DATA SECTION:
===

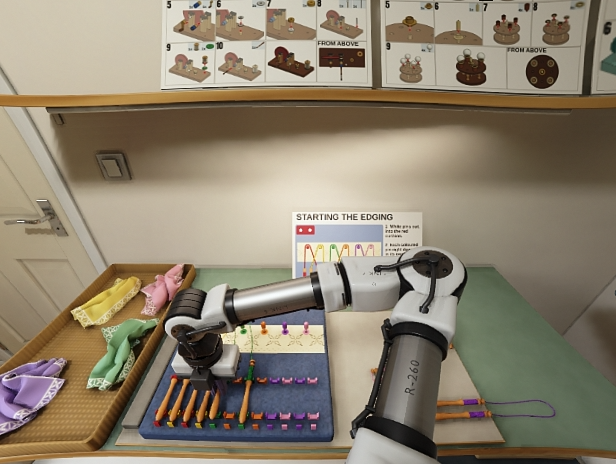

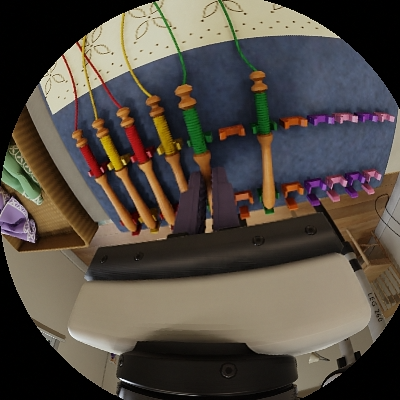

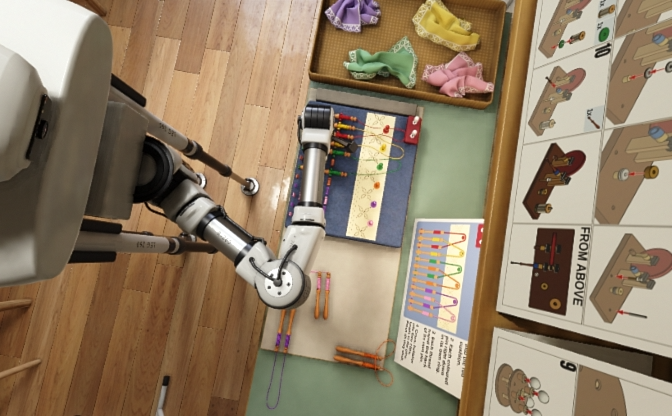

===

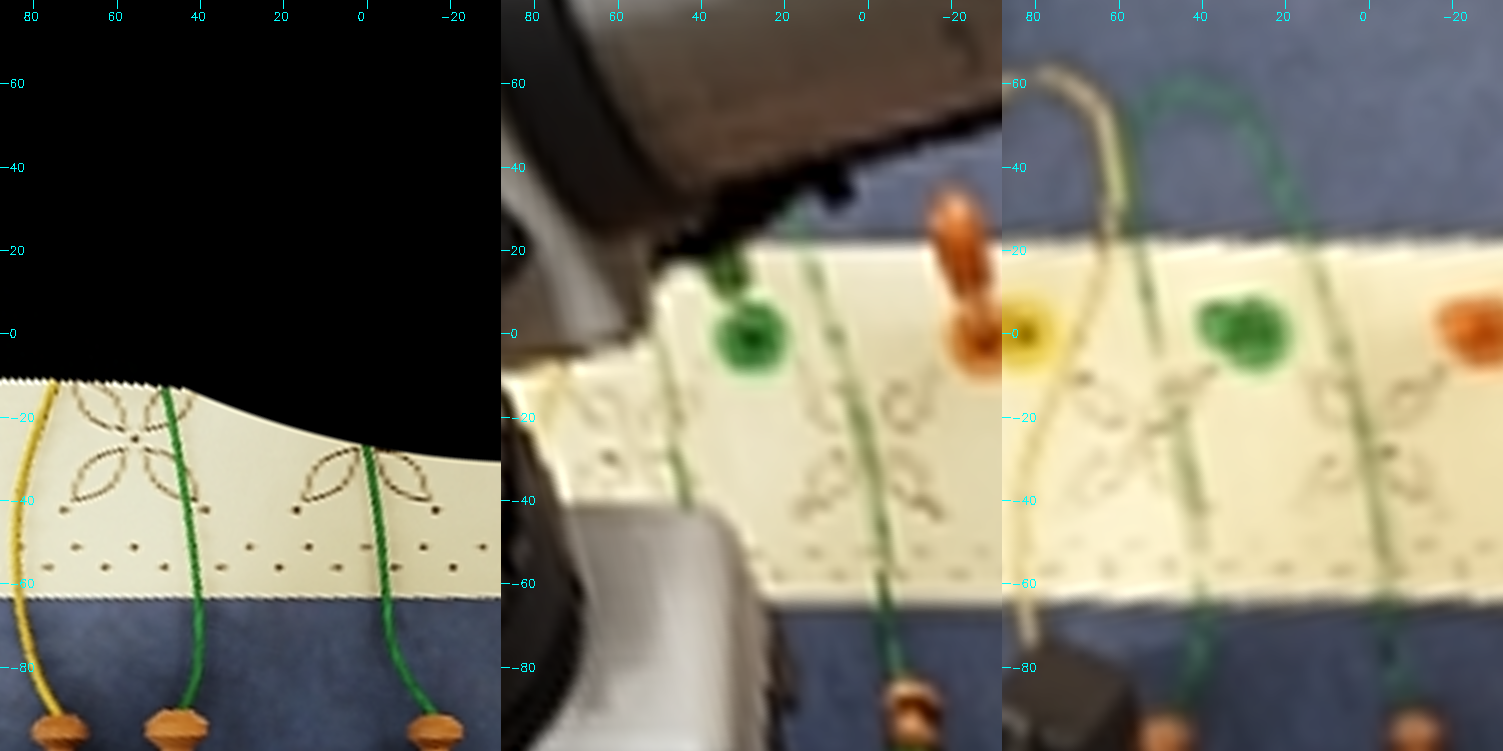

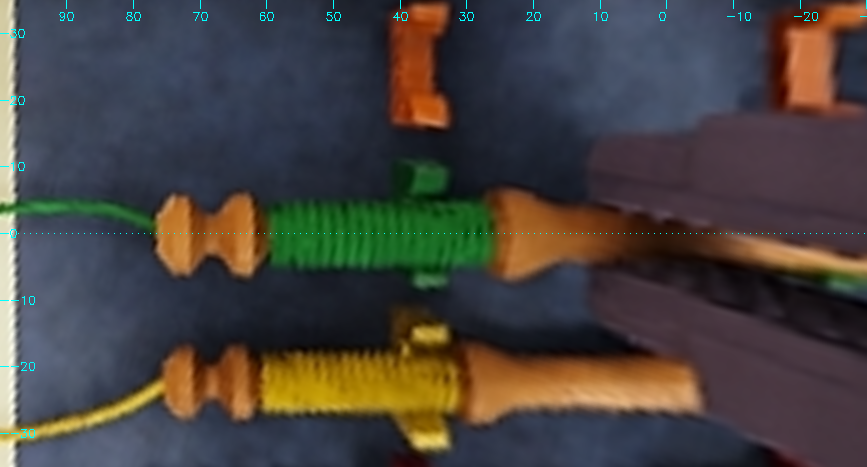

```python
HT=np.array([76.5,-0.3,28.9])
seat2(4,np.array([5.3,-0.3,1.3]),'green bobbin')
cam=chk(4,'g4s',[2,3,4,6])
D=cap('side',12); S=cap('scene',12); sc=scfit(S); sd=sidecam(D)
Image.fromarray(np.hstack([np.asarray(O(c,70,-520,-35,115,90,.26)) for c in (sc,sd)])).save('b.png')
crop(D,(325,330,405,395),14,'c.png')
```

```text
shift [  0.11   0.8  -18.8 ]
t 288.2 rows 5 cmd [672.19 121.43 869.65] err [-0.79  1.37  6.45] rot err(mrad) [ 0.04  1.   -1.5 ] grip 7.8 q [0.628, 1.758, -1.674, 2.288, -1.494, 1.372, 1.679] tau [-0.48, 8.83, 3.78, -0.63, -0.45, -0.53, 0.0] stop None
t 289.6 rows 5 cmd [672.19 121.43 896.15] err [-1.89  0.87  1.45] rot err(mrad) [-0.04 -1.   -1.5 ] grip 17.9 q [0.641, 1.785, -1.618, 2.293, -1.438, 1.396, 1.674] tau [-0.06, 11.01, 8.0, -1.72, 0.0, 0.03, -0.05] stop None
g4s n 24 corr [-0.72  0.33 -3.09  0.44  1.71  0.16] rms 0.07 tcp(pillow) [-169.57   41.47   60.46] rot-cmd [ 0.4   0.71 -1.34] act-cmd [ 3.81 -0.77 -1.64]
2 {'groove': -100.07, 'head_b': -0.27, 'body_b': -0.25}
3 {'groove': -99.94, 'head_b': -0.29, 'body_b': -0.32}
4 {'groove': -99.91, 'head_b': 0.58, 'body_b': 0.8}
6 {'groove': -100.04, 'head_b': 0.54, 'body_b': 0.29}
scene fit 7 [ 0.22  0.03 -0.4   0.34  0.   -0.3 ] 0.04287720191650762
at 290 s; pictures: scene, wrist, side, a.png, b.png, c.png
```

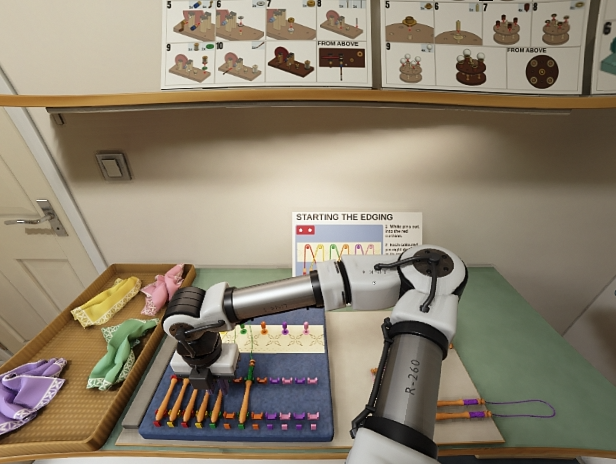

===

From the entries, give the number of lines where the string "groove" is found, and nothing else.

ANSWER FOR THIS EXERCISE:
4